Published in late 2016, version 2.0 of CPIX includes a way to encode and encrypt—either in a single process or, barring encoders that understand the necessary encryption approach, two process steps—content for rights-managed playback in a compliant MPEG-DASH player.

“In the case of DASH packaging, [encrypting and packaging] consists of adding the default_KID in the file header ‘tenc’ box, initialization vectors and sub-sample byte ranges in track fragments indexed by ‘saio’ and ‘saiz’ boxes, and possibly one or more ‘pssh’ boxes containing license acquisition information from the DRM provider,” the most recent version of the CPIX version 2.0 draft documentation notes.

On the DASH player front, Akamai has helped moved the needle on JavaScript implementations of a DASH player. Akamai contributors to the DASH ecosystem released Dash.js version 2.4.0 in late December 2016 on GitHub. This version focused on timed text XML (TTML) and other subtitling management aspects, but also addressed several issues around encryption and the setProtectionData class necessary to properly use DRM and media extensions found in the newest Microsoft browser versions.

Extensibility Through Programming Interfaces

Another area where enterprise video platforms continue to advance is extensibility. In the past, the idea was to build every feature into an EVP, but that often meant prioritizing features and functionality, both by overall customer need and competitive advantage.

These days, though, EVPs continue to commoditize.
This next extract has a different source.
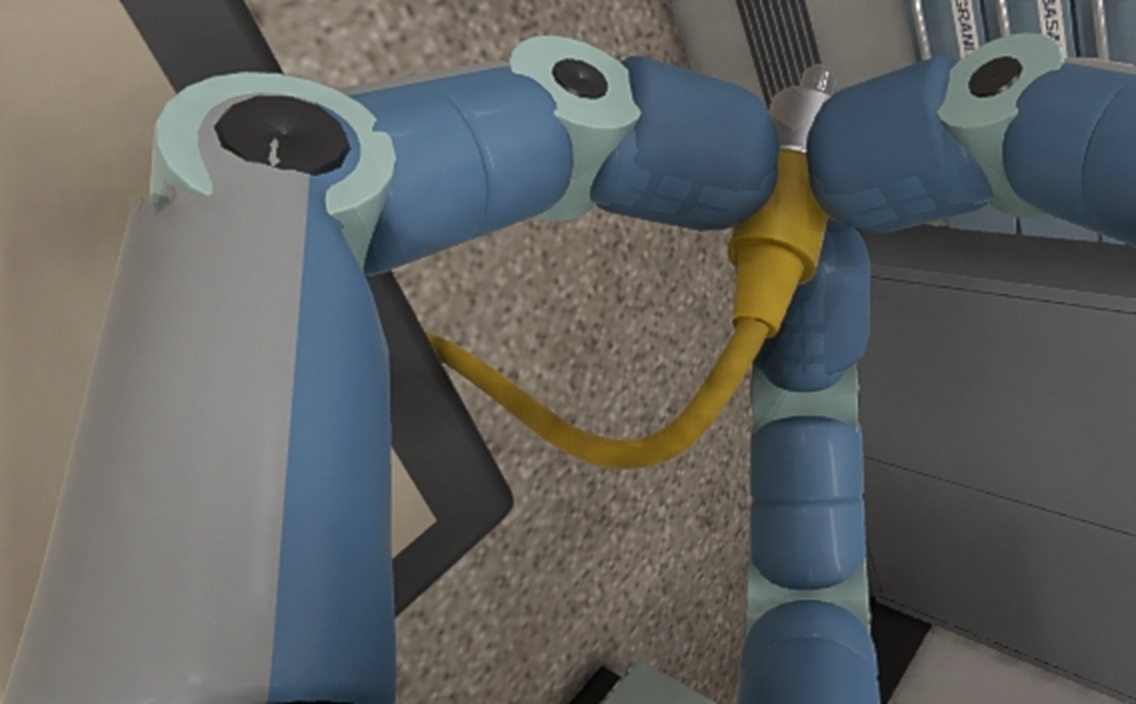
While EVPs continue to add key components for core functionality, they often do so as “lite” versions of their more robust broadcast or media and entertainment platform siblings.

As a result, features tend to take a bit longer to implement, since EVP updates often come after the media and entertainment platform has rolled out an updated set of features. To allow enterprise customers to access the core functionality, though, today’s EVP offers application programming interfaces (APIs). These APIs also allow enterprise customers to enjoy some of the functionality of entertainment solutions, well before the features trickle down to enterprise platforms.

Ustream, now an IBM company, divides its APIs into several groups, some for media and enterprise and others for app publishers, device manufacturers, and general use.

For enterprise customers, the Ustream player software development kit (SDK) allows Android, iOS, and Roku applications to easily integrate live and on-demand (“recorded” in Ustream terminology) content. Essentially, the SDK is a ready-made player infrastructure that allows enterprise customers to use Ustream as an enterprise platform.

But enterprise customers need more than player SDK, so Ustream offers an API to authenticate viewing using standard enterprise security tools such as lightweight directory access protocol (LDAP). In addition, to verify content viewing by enterprise employees, an API can connect existing enterprise applications to unfiltered analysis data points. Media companies can take advantage of these smart data connectors too, at a much higher scale.

Asset Management

Enterprise solutions in 2016 were repositioned by software-as-a-service (SaaS) providers as a natural step toward asset management, from still images to video versioning.

In essence, service providers want their customer thinking beyond a single encode and toward asset management. In that regard, EVPs can be considered the younger sibling of broadcast media asset management (MAM) solutions.

Vizrt, for instance, has recently relaunched its decade-old Enterprise Solution (aka Viz Ardome) as a new MAM solution for enterprise customers. The new solution is based on the newer Viz One architecture, which was originally designed for broadcast and online distribution.